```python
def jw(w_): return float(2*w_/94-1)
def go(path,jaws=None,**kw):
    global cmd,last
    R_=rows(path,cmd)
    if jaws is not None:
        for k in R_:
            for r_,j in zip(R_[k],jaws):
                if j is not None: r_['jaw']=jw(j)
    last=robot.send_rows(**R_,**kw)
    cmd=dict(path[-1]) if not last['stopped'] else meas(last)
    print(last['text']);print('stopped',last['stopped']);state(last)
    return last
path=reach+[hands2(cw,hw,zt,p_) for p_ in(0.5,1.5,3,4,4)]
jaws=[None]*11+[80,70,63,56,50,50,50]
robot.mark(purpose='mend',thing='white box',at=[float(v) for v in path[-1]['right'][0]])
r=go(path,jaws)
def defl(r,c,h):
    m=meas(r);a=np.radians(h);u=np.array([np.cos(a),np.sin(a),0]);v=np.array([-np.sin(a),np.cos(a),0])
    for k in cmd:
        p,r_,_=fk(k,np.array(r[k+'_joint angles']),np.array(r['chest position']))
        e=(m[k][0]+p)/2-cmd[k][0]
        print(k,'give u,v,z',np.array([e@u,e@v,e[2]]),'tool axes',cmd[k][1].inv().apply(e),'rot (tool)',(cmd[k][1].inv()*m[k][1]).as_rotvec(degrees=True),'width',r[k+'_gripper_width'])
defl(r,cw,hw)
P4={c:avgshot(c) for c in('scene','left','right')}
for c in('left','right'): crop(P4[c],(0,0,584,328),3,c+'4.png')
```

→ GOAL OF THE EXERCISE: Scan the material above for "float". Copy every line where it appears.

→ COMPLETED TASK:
def jw(w_): return float(2*w_/94-1)
robot.mark(purpose='mend',thing='white box',at=[float(v) for v in path[-1]['right'][0]])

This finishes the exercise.